The top diplomats of Japan, China and South Korea have had a three-way meeting for the first time in three years and confirmed they will work closely over North Korea.
Japan's Foreign Minister Taro Kono and his Chinese and South Korean counterparts, Wang Yi and Kang Kyung-wha, met in the suburbs of Beijing on Wednesday.
After the talks, the three officials said they discussed cooperation toward denuclearizing Korean Peninsula, a common goal for the three countries, as well as the implementation of UN Security Council resolutions on North Korea. Recently, the country has repeatedly fired what appear to be short-range ballistic missiles into the Sea of Japan.
Kono said he sought support from China and South Korea for an early resolution to the issue of North Korea's abductions of Japanese nationals.
The foreign ministers also agreed to work together to realize a three-way summit as early as this year.

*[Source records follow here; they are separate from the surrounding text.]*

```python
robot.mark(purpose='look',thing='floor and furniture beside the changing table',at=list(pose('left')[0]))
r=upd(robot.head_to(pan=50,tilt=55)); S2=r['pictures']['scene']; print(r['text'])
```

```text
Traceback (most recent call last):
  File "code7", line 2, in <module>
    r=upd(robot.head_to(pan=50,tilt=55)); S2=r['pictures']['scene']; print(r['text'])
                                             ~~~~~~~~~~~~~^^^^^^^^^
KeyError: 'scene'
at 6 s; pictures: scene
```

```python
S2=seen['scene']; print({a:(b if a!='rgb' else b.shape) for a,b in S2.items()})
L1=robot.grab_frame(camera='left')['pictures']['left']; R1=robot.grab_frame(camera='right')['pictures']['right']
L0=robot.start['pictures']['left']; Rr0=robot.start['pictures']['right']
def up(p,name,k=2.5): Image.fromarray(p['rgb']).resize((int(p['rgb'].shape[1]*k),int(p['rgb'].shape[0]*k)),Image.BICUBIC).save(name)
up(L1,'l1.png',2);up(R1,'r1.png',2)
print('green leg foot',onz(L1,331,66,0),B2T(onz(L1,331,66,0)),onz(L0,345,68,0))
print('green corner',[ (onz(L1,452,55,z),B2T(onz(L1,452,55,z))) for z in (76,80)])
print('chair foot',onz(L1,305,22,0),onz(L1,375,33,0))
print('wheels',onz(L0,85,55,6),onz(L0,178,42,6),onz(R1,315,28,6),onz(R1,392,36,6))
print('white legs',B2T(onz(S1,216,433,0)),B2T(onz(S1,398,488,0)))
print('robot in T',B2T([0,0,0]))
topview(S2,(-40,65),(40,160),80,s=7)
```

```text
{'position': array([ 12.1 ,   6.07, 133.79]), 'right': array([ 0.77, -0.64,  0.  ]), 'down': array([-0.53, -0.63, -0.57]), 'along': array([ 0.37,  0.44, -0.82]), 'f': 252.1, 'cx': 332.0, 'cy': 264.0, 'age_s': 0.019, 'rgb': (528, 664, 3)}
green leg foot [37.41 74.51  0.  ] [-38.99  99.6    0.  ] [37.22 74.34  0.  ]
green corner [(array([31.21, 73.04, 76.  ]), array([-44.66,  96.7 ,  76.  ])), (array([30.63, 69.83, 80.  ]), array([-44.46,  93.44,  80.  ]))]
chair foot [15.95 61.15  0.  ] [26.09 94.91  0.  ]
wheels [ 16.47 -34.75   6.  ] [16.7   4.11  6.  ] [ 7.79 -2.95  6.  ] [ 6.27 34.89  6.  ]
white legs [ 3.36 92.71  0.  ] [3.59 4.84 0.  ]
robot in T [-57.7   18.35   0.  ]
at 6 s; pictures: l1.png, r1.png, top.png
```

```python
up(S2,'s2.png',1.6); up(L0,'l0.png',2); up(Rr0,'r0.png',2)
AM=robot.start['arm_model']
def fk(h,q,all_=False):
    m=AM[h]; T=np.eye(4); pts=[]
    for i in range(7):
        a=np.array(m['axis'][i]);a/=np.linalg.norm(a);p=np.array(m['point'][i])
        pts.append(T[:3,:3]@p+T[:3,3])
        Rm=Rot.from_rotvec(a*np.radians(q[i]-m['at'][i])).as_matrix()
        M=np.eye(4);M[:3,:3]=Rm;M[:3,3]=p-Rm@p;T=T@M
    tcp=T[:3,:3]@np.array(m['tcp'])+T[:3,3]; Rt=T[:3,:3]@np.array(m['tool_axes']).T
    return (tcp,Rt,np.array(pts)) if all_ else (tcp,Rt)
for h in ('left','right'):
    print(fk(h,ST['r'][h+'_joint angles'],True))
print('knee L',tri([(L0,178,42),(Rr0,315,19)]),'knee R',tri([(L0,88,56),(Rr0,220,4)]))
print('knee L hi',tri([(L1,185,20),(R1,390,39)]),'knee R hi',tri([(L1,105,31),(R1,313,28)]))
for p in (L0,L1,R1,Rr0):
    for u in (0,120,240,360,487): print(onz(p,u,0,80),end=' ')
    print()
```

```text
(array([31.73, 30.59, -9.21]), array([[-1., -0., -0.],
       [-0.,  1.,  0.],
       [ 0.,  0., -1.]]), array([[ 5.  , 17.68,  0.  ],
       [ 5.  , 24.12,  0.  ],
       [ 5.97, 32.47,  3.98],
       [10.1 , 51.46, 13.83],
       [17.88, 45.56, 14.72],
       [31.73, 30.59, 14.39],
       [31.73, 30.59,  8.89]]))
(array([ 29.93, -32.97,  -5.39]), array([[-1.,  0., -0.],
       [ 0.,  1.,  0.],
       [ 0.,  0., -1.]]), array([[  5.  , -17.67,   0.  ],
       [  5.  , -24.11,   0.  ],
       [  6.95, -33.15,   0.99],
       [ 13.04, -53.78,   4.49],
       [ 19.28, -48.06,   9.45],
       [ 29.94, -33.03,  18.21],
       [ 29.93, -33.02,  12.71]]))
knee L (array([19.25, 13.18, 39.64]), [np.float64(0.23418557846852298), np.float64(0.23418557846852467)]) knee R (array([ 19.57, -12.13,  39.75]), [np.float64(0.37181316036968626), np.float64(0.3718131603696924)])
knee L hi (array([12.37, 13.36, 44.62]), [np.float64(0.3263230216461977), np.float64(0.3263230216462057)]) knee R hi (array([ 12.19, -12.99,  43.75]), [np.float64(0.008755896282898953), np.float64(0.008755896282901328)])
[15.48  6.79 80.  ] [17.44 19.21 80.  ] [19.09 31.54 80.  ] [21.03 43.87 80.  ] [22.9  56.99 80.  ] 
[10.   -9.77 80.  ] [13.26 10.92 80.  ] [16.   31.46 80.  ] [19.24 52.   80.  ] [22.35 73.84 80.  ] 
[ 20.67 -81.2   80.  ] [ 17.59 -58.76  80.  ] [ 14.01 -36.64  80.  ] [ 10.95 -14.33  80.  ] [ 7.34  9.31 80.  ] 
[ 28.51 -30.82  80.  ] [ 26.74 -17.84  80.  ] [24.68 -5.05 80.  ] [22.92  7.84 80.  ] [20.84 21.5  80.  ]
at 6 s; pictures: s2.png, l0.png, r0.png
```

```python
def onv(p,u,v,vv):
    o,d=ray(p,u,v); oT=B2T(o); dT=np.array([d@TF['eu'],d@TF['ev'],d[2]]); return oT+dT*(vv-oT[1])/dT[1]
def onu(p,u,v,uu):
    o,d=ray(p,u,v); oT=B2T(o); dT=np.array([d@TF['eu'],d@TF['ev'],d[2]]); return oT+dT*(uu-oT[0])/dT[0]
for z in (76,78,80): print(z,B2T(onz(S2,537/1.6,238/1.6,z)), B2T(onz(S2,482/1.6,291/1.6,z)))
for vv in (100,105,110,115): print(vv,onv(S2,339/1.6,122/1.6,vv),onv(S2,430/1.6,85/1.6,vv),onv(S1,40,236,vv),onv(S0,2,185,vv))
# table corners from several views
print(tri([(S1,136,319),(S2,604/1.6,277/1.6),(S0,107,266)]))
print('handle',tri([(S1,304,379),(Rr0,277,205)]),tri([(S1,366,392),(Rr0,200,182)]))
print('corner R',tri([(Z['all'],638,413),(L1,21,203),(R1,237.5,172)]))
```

They confirmed they will try to conclude talks on the Regional Comprehensive Economic Partnership -- a free-trade framework involving 16 Asia-Pacific countries -- this year. The acceleration of trilateral free trade talks was also agreed.
Kono said the three East Asian nations account for one-fifth of the world's GDP and bear grave responsibility for regional and global stability and prosperity. He said he wants to deepen their three-way cooperation.
The Japanese foreign minister also indirectly referred to strained ties between Tokyo and Seoul. He said the relationship between two of the three neighbors sometimes sours, but cooperation among all three countries should be steadily promoted.